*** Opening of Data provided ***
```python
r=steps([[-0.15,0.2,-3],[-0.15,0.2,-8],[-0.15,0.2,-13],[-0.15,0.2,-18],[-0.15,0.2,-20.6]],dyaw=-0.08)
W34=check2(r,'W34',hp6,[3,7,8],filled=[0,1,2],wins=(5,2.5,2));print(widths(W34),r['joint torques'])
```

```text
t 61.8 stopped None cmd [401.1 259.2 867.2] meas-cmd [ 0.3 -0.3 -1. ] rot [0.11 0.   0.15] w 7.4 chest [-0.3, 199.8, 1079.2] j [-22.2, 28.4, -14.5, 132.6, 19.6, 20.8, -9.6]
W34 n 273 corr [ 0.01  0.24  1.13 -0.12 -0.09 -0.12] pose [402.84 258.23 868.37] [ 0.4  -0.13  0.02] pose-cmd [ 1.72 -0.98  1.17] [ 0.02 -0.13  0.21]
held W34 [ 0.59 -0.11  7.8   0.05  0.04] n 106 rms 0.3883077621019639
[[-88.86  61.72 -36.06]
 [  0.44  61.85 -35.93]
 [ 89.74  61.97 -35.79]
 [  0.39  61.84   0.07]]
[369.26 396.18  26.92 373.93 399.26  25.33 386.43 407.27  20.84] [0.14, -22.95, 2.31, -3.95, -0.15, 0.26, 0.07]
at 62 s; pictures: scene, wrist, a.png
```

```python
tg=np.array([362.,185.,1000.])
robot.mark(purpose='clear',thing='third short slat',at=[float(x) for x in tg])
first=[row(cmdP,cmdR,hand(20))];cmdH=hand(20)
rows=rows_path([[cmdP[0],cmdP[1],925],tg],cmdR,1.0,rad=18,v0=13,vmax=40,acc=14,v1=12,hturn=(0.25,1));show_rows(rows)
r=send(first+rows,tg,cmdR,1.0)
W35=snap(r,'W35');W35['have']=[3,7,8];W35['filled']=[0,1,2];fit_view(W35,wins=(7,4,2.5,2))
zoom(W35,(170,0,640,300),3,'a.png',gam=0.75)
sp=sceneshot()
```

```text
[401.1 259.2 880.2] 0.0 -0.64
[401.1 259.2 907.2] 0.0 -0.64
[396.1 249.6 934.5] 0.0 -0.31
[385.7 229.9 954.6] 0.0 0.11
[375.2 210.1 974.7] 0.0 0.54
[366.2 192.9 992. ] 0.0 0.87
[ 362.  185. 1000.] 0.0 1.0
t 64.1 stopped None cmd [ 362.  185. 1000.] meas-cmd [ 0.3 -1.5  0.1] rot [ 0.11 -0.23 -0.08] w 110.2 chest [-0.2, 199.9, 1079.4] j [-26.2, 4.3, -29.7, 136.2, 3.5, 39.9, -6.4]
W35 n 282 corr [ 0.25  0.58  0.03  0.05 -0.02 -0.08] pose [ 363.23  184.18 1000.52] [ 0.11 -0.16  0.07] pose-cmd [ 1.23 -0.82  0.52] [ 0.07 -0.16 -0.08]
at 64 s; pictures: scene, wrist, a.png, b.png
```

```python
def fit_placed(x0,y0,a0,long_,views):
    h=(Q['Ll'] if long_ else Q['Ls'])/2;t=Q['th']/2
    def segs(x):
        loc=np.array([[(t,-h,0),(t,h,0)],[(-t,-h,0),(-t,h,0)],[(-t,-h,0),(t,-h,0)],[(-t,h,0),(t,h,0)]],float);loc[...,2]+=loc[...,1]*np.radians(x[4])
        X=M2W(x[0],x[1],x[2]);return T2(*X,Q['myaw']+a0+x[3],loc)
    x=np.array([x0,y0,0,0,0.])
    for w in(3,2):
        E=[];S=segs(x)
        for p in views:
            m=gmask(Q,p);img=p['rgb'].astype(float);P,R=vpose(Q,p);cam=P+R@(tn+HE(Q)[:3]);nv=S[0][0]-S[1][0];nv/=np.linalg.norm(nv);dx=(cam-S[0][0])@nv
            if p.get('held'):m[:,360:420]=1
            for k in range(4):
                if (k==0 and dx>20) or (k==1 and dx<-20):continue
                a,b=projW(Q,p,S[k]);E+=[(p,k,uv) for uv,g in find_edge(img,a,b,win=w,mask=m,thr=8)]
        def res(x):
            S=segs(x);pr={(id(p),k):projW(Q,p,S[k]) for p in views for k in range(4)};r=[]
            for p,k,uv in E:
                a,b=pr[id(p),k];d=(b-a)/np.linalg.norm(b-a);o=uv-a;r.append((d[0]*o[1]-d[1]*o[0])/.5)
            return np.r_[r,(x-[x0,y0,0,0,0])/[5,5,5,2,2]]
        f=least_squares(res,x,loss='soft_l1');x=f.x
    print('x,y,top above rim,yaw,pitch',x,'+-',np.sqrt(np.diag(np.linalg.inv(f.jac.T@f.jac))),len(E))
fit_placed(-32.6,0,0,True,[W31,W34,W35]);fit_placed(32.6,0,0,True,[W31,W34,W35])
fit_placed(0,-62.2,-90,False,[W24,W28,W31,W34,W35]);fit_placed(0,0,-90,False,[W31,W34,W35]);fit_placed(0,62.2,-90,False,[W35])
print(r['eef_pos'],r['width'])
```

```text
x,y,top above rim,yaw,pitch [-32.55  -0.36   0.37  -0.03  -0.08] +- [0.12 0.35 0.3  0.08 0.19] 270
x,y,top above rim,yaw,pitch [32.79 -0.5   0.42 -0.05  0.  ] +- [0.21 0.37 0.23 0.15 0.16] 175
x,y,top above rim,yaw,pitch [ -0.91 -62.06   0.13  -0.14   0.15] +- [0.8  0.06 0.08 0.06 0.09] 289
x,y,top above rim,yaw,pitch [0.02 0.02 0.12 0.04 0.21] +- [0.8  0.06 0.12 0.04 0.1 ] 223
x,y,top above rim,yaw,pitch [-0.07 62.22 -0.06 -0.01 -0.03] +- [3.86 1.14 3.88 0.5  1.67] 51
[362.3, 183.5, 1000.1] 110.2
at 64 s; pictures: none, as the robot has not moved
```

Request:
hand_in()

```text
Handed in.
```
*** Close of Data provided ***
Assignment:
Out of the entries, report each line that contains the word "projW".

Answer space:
                a,b=projW(Q,p,S[k]);E+=[(p,k,uv) for uv,g in find_edge(img,a,b,win=w,mask=m,thr=8)]
            S=segs(x);pr={(id(p),k):projW(Q,p,S[k]) for p in views for k in range(4)};r=[]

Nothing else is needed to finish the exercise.